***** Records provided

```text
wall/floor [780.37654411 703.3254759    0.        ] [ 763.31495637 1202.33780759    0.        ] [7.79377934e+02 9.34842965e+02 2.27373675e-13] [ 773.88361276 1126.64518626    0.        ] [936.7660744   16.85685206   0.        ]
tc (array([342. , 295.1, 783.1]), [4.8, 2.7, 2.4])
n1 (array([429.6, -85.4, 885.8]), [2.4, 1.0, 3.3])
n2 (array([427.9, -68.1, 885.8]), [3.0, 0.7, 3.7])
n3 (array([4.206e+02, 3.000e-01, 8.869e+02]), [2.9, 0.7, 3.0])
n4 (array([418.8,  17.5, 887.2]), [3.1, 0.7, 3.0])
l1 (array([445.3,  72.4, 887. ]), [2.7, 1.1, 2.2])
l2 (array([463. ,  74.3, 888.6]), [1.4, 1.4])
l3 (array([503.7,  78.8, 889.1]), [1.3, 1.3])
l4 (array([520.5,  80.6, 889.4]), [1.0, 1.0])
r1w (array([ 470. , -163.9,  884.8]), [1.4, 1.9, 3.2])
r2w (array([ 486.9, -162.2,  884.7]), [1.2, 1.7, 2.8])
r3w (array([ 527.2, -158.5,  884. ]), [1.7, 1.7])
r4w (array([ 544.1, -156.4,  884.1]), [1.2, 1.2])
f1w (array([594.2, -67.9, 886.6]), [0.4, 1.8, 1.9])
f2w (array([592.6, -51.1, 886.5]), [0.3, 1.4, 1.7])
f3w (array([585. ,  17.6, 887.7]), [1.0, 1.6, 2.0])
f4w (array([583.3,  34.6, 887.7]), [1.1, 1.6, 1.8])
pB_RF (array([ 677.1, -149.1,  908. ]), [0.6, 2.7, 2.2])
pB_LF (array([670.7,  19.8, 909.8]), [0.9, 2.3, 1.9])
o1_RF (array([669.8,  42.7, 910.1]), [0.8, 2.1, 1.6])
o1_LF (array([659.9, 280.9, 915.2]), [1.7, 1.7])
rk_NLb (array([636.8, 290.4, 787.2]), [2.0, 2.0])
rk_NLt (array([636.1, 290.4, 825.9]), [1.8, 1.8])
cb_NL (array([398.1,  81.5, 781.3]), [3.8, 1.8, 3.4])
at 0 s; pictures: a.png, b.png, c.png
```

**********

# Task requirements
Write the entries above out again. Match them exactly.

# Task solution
```text
wall/floor [780.37654411 703.3254759    0.        ] [ 763.31495637 1202.33780759    0.        ] [7.79377934e+02 9.34842965e+02 2.27373675e-13] [ 773.88361276 1126.64518626    0.        ] [936.7660744   16.85685206   0.        ]
tc (array([342. , 295.1, 783.1]), [4.8, 2.7, 2.4])
n1 (array([429.6, -85.4, 885.8]), [2.4, 1.0, 3.3])
n2 (array([427.9, -68.1, 885.8]), [3.0, 0.7, 3.7])
n3 (array([4.206e+02, 3.000e-01, 8.869e+02]), [2.9, 0.7, 3.0])
n4 (array([418.8,  17.5, 887.2]), [3.1, 0.7, 3.0])
l1 (array([445.3,  72.4, 887. ]), [2.7, 1.1, 2.2])
l2 (array([463. ,  74.3, 888.6]), [1.4, 1.4])
l3 (array([503.7,  78.8, 889.1]), [1.3, 1.3])
l4 (array([520.5,  80.6, 889.4]), [1.0, 1.0])
r1w (array([ 470. , -163.9,  884.8]), [1.4, 1.9, 3.2])
r2w (array([ 486.9, -162.2,  884.7]), [1.2, 1.7, 2.8])
r3w (array([ 527.2, -158.5,  884. ]), [1.7, 1.7])
r4w (array([ 544.1, -156.4,  884.1]), [1.2, 1.2])
f1w (array([594.2, -67.9, 886.6]), [0.4, 1.8, 1.9])
f2w (array([592.6, -51.1, 886.5]), [0.3, 1.4, 1.7])
f3w (array([585. ,  17.6, 887.7]), [1.0, 1.6, 2.0])
f4w (array([583.3,  34.6, 887.7]), [1.1, 1.6, 1.8])
pB_RF (array([ 677.1, -149.1,  908. ]), [0.6, 2.7, 2.2])
pB_LF (array([670.7,  19.8, 909.8]), [0.9, 2.3, 1.9])
o1_RF (array([669.8,  42.7, 910.1]), [0.8, 2.1, 1.6])
o1_LF (array([659.9, 280.9, 915.2]), [1.7, 1.7])
rk_NLb (array([636.8, 290.4, 787.2]), [2.0, 2.0])
rk_NLt (array([636.1, 290.4, 825.9]), [1.8, 1.8])
cb_NL (array([398.1,  81.5, 781.3]), [3.8, 1.8, 3.4])
at 0 s; pictures: a.png, b.png, c.png
```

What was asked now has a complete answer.